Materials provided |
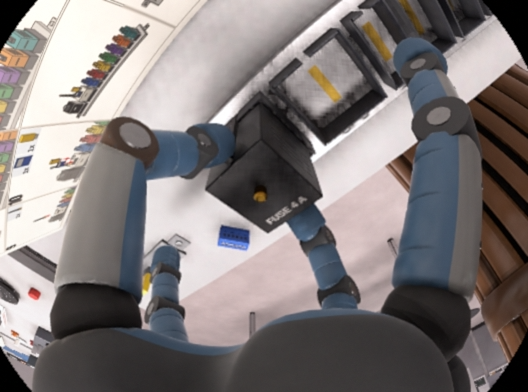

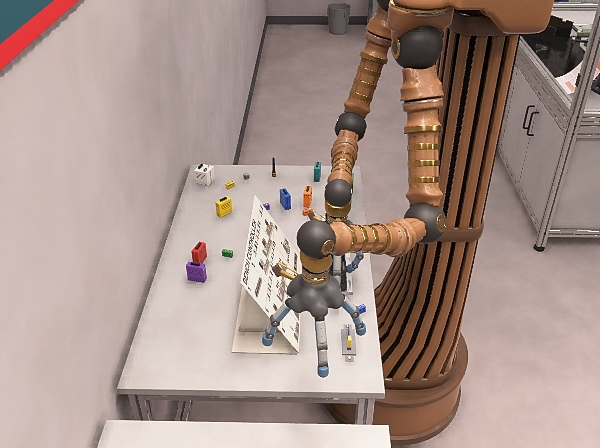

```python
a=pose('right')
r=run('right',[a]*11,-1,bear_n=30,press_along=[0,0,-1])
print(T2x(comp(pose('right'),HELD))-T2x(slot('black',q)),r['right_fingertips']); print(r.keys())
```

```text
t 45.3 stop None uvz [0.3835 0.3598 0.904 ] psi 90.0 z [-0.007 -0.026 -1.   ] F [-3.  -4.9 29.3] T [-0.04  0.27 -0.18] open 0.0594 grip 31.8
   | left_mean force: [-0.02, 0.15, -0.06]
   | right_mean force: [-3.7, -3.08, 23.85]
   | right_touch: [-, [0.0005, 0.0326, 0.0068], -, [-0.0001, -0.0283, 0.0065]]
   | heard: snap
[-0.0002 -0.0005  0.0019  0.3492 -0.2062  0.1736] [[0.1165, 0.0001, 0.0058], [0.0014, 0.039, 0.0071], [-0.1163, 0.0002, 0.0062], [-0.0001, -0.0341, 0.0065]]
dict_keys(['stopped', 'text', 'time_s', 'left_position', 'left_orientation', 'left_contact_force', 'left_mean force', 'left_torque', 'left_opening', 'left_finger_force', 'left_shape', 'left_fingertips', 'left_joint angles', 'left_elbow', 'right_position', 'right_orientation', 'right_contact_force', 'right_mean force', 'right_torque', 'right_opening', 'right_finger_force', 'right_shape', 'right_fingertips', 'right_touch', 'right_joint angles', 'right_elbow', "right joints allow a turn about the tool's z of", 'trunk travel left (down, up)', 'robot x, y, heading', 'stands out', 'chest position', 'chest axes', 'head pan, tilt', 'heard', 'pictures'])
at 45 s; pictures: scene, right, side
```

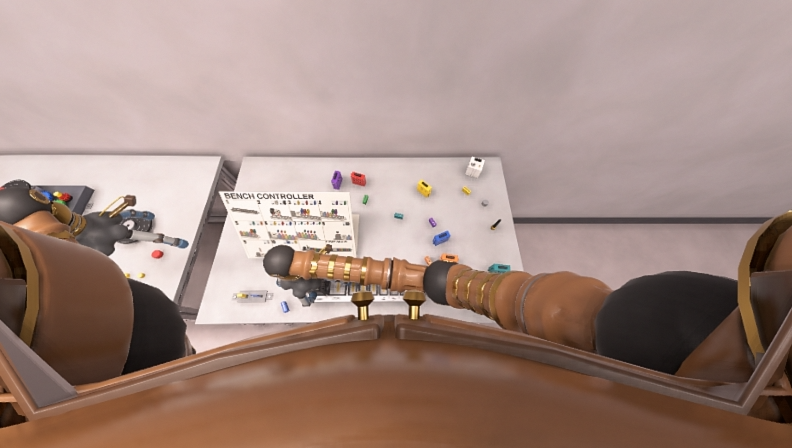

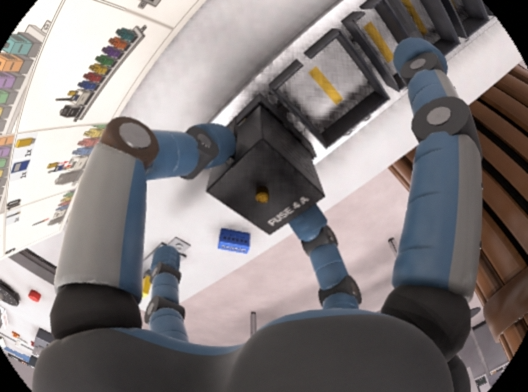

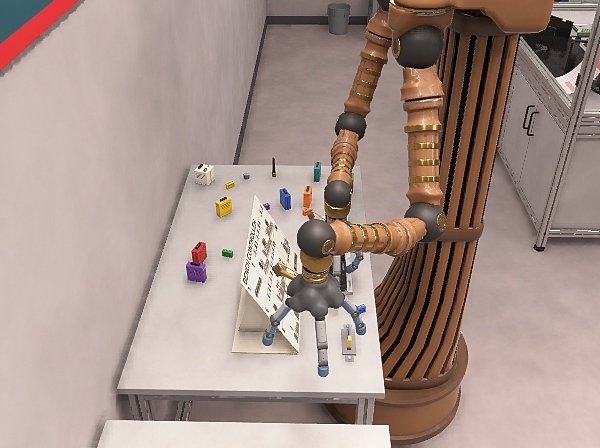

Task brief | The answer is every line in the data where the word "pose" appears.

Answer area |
a=pose('right')
print(T2x(comp(pose('right'),HELD))-T2x(slot('black',q)),r['right_fingertips']); print(r.keys())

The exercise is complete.